Image showing old style type layout

Justifying text copy is not a good look

We often have clients request to justify the copy on our websites. We understand that the desire to have everything looking symmetrical can be the motivation, so we get it, but the outcome is a poor reading experience, and we typically recommend against it. Great typography is something worth striving for, it can enhance the appeal of your site.

When it comes to typography we consider the reading experience, not only for people with healthy vision but also for those with vision impairment, and cognitive difficulties. We ensure there’s enough contrast ( dark text ), that the font-size adjusts to the size of the viewport ( no squinting ), and that the measure ( width ) of the text makes for comfortable and effortless reading.

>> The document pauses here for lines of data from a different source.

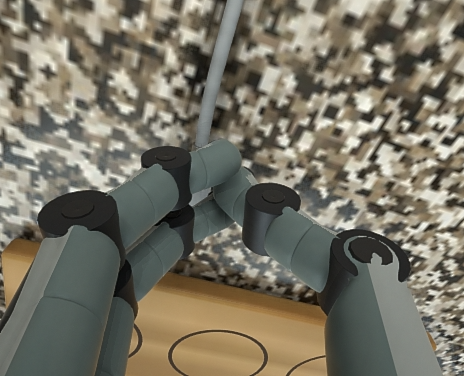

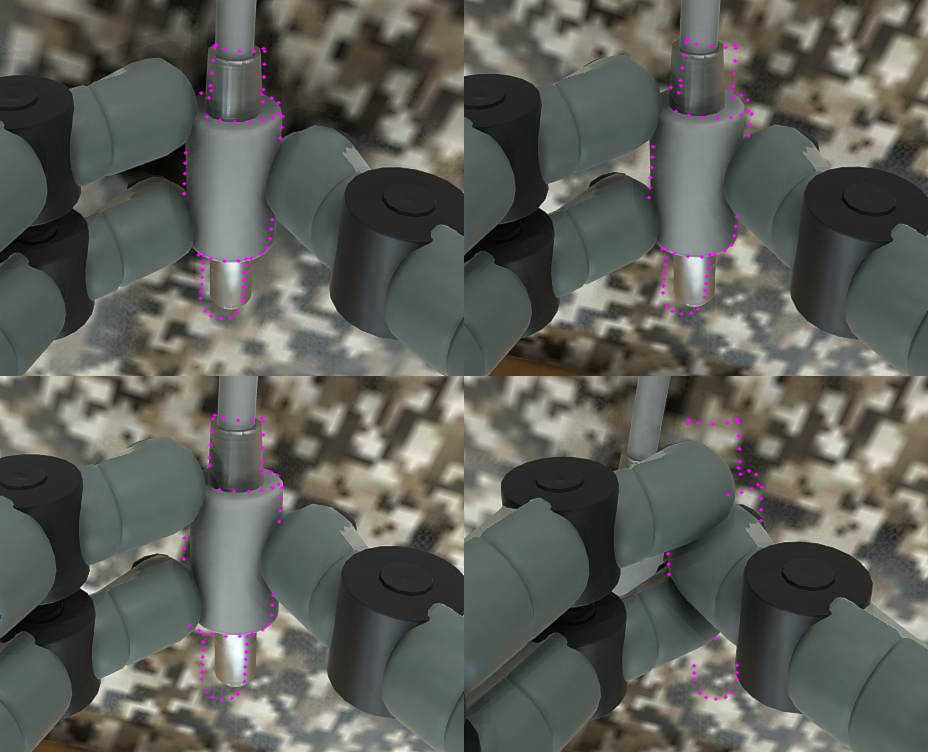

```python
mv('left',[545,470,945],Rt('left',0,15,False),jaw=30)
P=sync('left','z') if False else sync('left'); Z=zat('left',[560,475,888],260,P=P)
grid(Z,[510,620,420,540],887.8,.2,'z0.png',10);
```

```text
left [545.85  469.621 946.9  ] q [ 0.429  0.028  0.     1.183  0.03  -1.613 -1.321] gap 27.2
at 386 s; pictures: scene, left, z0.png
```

Justifying text works counter to the physiology and psychology of reading. It hinders the reader’s ability to quickly find the beginning of the next line (which causes people to read the wrong line, and then have to re-read, causing frustration / fatigue). It also interrupts the rhythm of the text, by creating odd spaces between each word, further harming comprehension.

Accessibility:
The W3 Working Group for WCAG 2.0 (Web Content Accessibility Guidelines 2.0) states;

“Many people with cognitive disabilities have a great deal of trouble with blocks of text that are justified (aligned to both the left and the right margins). The spaces between words create “rivers of white” running down the page, which can make the text difficult for some people to read. This failure describes situations where this confusing text layout occurs. The best way to avoid this problem is not to create text layout that is fully justified.”

Further to this, web copy doesn’t support kerning or tracking, we can’t make minute adjustments to the spacing between characters, so we end up with uneven spacing between words, affecting readability.

If you are considering justifying your text copy you can test what it would look like by adding the following CSS, in WordPress, in the Customiser under Custom CSS;

p {text-align: justify; )

Take the time to read the copy in both formats and get a sense of the difference, also consider your audience, perhaps seek some feedback from vision impaired clients. Check out other quality websites and their text alignment.

We think you’ll agree that justifying text is not a good look, or has very limited application.